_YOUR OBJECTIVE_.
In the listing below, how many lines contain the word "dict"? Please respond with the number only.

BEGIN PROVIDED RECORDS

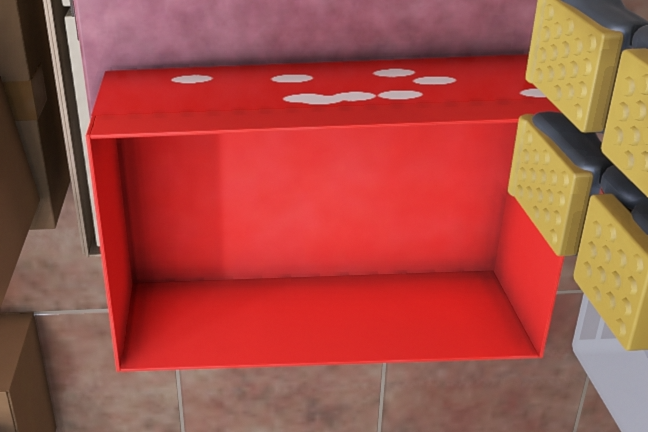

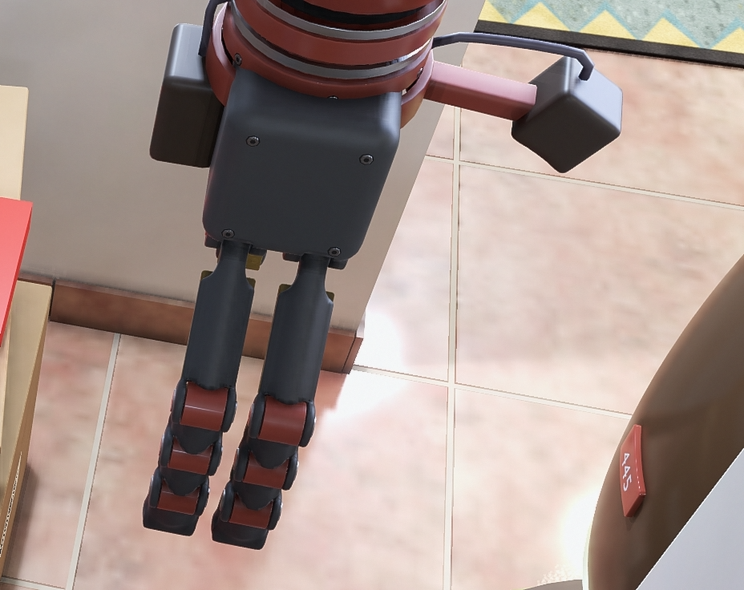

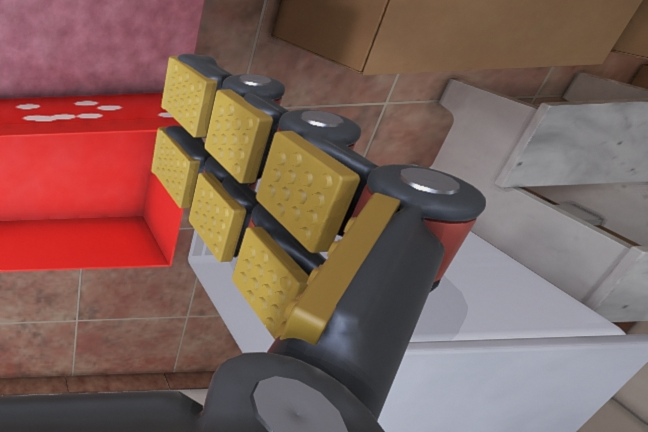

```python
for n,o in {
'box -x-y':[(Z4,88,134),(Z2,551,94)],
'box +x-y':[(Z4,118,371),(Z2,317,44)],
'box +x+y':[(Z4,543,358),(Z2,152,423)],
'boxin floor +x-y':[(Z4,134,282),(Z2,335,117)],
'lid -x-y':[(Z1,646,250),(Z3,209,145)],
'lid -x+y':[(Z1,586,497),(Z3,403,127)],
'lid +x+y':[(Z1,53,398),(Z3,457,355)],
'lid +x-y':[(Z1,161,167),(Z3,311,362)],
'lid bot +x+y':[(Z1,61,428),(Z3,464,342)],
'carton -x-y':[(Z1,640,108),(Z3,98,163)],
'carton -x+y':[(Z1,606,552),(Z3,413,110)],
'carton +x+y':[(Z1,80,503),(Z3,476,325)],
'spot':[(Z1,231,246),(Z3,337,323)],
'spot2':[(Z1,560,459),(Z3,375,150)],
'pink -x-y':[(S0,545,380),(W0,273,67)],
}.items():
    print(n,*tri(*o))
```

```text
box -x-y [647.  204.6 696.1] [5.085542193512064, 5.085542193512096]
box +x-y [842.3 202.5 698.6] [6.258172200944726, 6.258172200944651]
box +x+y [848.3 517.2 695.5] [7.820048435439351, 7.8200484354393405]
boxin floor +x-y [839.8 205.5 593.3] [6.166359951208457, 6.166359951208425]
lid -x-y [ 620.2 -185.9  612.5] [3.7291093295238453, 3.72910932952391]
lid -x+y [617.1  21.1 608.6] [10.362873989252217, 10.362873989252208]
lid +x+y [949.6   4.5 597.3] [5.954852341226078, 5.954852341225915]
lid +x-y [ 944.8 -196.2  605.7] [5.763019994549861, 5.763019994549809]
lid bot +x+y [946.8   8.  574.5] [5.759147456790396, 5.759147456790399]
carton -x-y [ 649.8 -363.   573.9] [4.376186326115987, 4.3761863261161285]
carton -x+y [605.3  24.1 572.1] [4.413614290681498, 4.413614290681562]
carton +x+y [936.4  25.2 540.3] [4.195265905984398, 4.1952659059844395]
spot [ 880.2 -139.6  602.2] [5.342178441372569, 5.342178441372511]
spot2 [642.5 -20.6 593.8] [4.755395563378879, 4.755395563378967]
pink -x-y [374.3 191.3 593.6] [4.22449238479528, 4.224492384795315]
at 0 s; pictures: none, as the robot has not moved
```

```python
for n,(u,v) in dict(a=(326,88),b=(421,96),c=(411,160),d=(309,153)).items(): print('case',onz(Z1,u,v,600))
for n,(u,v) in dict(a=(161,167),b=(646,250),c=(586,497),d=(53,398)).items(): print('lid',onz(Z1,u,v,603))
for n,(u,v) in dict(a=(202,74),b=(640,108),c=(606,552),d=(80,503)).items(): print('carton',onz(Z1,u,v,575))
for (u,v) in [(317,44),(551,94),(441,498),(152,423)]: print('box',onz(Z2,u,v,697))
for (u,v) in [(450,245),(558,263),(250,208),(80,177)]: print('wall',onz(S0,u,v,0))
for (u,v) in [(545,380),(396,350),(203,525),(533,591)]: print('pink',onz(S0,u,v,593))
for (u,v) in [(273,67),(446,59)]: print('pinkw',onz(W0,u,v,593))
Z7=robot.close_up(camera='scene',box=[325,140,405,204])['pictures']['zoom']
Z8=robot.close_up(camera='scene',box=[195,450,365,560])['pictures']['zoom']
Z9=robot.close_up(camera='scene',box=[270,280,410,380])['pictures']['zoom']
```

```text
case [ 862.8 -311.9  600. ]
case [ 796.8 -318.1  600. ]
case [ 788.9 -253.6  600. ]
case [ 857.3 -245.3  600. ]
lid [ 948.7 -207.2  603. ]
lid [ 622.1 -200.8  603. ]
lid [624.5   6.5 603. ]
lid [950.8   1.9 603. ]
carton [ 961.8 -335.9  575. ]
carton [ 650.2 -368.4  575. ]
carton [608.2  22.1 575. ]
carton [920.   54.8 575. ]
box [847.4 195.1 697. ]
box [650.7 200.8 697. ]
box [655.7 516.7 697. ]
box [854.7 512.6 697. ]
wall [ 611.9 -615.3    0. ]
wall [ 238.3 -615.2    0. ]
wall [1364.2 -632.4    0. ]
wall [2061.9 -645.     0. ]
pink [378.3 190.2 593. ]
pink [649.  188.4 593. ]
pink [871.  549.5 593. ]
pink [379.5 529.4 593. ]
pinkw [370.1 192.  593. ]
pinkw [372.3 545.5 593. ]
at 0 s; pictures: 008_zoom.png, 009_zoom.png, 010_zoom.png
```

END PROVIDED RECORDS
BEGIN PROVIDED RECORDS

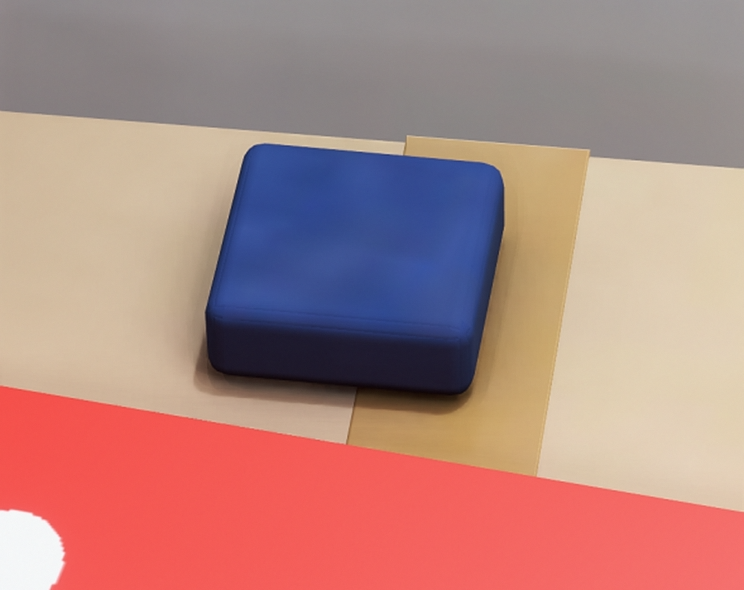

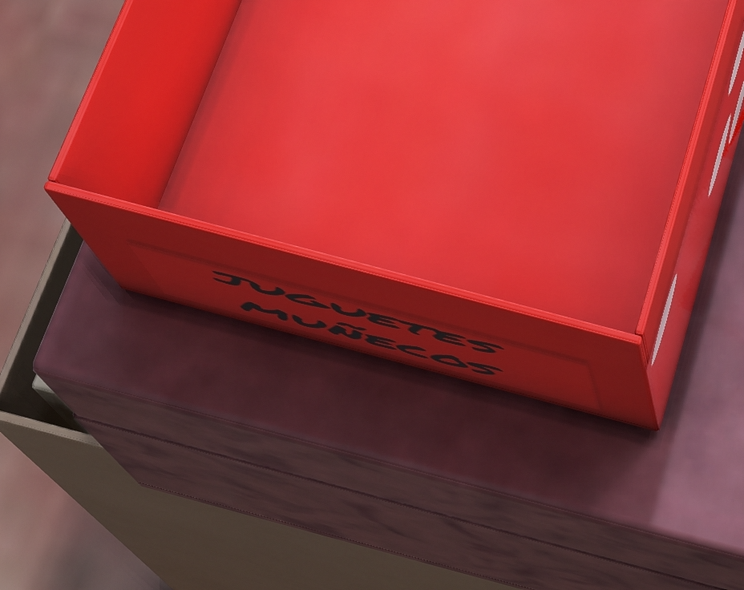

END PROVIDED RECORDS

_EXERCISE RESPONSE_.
3